The US has then finally escaped the recession which gripped it since the beginning of 2008, while the inventory contribution is very large it is not over. Inventories continued to decline through the last quarter, only at a slower rate, it is the change in inventories which determines their contribution to GDP not their absolute level, so they will continue to boost US output through the course of 2009.
So whatever happened to the Great Depression?
Over the summer of 2009 various Marxist economists asserted that the world had entered a Great Depression. Andrew Kliman speculated that the US might “never recover” from this crisis. Richard Brenner from the L5I said that the financial rescue measures that saved the banks from collapse had “exacerbated” the crisis, that there would be no recovery before 2011 at the earliest and even then it would be feeble. Chris Harman said that it just as after the Great Depression of 1929 it would take ten years for the world to recover. These catastrophist Marxists confused a financial crisis of enormous proportions with the collapse of capitalism itself. Their misunderstanding of the period and the nature of crisis within it was a consequence of their assertion that there is a strategic “over-accumulation” of capital, which had existed pretty well unchanged since the early 1970s. Globalisation, the expansion of capitalism into China and the former centrally planned non-capitalist economies of the USSR and Central and Eastern Europe meant nothing to them. The period between 2003-2007 which the Economist magazine called the strongest boom in capitalism's history, was for them, a period of stagnation and decline, with falling profit rates, growth and investment.
Lehman's and the slump
Over the winter of 2008/9 bank lending froze. The fall of Lehman Brothers the fifth biggest investment bank in the USA, meant that even bank deposits were not safe. Trade which depends on bank financing halted. And so did industrial output. Rates of decline briefly traced those of the Great Depression after the Wall Street Crash of 1929.

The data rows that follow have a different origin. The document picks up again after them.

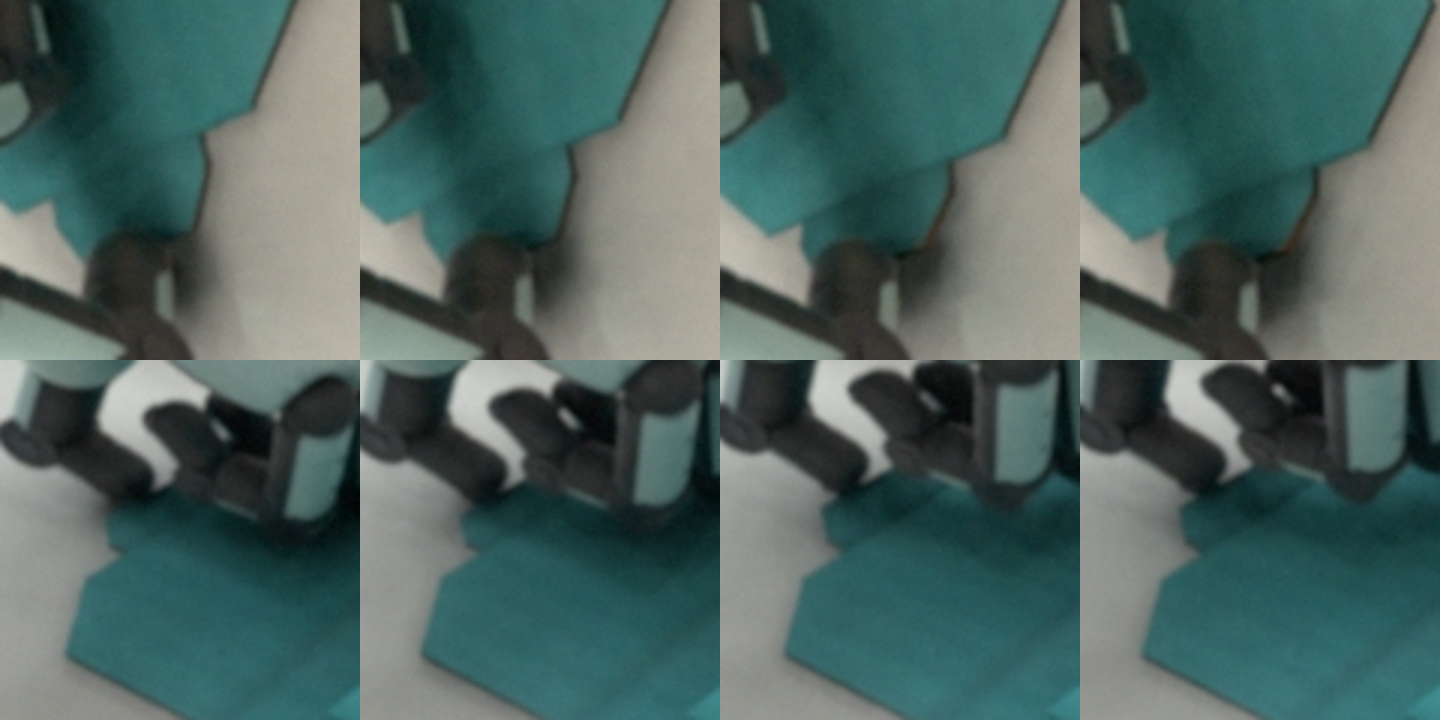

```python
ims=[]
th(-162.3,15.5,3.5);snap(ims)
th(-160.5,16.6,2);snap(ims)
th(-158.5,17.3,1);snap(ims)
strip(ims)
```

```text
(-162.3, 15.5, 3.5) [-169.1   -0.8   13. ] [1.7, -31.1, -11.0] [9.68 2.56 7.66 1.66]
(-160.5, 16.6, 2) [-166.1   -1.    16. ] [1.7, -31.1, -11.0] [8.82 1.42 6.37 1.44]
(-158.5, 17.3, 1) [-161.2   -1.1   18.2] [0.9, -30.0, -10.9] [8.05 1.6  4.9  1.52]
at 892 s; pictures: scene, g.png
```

http://www.cpb.nl/eng/research/sector2/data/trademonitor.html
What now?
So through the course of 2010 it is reasonable to expect that the world economy, driven in particular by a Chinese Asian lead boom, ongoing financial stimulus measures and inventory restocking will continue to recuperate from the crisis and at a fairly rapid rate.
What is still unknown is what happens then, as the government reflationary measures are withdrawn at the end of this year. There was a sharp recovery following the recessions of 1974 and 1981, immediately followed by further crisis. It is possible that there will be a further slow down once the reflation is removed, particularly as the governments of the various economies attempt to recoup a proportion of their bail out money through tax hikes and spending cuts.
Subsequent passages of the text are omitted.